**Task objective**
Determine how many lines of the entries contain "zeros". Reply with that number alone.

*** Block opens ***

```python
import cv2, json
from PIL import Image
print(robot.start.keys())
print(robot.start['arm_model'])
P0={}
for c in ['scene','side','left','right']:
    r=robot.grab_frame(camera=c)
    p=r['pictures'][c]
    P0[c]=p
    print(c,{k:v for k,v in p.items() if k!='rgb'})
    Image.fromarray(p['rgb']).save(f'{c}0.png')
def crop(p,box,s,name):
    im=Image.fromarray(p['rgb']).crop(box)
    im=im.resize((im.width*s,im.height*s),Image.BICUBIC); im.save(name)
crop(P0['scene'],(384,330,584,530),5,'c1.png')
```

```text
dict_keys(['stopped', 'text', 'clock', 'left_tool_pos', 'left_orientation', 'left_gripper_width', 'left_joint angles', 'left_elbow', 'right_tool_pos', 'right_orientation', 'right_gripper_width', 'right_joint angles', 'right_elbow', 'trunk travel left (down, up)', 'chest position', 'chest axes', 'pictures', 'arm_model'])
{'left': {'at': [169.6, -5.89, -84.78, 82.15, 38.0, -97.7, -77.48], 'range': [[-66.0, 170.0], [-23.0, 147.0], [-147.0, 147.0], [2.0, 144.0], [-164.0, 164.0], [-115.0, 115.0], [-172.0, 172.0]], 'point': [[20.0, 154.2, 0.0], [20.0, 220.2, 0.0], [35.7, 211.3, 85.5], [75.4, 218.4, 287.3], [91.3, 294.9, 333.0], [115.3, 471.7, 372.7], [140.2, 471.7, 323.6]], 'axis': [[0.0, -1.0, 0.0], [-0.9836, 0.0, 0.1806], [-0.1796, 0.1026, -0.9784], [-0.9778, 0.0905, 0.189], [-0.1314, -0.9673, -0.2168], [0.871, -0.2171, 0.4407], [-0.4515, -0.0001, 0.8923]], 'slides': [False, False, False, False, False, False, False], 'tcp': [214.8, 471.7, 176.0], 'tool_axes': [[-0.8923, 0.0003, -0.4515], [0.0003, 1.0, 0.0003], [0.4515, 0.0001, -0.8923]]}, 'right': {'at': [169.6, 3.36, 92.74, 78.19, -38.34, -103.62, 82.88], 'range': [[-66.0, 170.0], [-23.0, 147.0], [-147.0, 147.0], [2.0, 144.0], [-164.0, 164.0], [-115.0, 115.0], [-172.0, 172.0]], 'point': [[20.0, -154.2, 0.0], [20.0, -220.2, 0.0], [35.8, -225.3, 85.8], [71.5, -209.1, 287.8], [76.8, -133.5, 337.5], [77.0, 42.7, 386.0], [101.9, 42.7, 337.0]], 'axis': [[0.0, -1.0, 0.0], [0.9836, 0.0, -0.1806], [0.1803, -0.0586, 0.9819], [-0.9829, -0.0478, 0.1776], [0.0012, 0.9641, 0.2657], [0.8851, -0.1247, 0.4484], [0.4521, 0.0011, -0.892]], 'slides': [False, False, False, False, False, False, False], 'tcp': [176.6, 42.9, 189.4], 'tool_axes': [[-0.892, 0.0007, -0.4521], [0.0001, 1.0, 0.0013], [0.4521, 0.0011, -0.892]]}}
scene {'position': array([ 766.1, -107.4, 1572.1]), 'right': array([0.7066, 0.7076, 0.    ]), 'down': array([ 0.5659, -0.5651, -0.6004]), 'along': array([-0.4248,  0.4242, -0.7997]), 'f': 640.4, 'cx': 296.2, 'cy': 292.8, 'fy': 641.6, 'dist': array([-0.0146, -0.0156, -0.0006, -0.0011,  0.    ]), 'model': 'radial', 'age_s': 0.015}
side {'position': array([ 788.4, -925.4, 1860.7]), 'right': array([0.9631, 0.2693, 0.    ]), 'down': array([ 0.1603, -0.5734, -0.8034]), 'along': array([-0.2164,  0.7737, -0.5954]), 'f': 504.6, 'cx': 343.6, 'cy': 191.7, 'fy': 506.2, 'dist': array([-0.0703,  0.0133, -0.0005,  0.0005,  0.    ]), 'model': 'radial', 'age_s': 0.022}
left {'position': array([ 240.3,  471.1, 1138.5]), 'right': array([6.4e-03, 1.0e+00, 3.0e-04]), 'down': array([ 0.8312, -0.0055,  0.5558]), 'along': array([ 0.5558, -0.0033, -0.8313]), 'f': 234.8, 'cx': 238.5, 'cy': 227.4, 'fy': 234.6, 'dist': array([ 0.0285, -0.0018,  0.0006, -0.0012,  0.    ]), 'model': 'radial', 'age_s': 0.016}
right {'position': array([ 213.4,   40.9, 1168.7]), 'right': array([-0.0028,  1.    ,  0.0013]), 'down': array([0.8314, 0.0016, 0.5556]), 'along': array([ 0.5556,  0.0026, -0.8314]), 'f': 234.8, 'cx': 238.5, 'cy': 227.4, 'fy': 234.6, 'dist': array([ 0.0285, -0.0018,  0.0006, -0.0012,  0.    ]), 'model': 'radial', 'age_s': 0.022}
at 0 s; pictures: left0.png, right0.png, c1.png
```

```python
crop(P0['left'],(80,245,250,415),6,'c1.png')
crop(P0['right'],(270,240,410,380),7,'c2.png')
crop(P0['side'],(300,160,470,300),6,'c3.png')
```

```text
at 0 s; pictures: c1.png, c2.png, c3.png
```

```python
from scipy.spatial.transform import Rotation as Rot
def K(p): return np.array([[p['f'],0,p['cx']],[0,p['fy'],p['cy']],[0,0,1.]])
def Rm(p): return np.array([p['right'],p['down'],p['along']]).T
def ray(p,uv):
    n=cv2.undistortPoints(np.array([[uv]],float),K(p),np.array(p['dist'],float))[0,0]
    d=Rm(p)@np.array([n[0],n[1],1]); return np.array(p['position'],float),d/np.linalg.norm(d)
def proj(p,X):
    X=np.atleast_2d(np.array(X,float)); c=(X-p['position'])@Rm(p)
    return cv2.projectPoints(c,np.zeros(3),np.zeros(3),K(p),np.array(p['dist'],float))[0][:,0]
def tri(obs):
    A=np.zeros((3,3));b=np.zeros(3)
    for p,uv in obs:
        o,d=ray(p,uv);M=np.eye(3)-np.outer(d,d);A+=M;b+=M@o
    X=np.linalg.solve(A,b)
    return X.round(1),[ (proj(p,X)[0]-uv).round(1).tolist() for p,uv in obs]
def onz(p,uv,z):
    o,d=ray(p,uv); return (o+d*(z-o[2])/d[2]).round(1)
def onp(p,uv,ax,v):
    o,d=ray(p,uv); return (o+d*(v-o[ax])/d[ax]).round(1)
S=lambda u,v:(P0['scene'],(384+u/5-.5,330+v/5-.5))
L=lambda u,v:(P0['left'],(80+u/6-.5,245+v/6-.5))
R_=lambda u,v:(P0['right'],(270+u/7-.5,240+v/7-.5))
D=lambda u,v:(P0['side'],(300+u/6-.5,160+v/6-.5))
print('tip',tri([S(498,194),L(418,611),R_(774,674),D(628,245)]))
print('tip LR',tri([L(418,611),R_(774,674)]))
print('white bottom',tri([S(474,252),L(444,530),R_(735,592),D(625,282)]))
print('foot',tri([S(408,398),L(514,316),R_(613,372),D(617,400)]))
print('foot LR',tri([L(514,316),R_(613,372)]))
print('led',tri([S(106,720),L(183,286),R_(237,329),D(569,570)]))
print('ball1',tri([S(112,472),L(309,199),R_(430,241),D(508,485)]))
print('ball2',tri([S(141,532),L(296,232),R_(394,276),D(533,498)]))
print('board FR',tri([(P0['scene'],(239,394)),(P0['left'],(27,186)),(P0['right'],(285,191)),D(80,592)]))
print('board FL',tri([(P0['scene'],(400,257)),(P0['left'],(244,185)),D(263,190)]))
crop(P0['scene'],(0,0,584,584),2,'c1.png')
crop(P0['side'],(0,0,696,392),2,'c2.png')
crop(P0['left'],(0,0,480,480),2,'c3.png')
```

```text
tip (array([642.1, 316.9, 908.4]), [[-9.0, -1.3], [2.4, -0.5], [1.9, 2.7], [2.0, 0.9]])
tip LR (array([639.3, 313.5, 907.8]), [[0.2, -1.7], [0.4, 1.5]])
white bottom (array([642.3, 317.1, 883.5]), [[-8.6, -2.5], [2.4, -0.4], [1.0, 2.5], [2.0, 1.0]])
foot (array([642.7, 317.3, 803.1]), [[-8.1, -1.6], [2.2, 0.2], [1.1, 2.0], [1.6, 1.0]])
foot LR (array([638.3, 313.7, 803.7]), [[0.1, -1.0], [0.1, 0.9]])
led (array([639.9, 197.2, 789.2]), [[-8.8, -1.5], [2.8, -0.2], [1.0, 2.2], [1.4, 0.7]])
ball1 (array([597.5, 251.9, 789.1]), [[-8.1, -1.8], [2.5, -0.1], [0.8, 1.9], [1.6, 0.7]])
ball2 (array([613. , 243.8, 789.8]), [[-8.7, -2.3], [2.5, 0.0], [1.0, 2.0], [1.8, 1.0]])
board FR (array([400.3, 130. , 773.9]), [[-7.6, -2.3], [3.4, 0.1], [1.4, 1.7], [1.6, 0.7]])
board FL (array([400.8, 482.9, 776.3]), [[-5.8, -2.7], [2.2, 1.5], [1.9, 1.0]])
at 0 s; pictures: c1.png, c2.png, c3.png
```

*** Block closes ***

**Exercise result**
2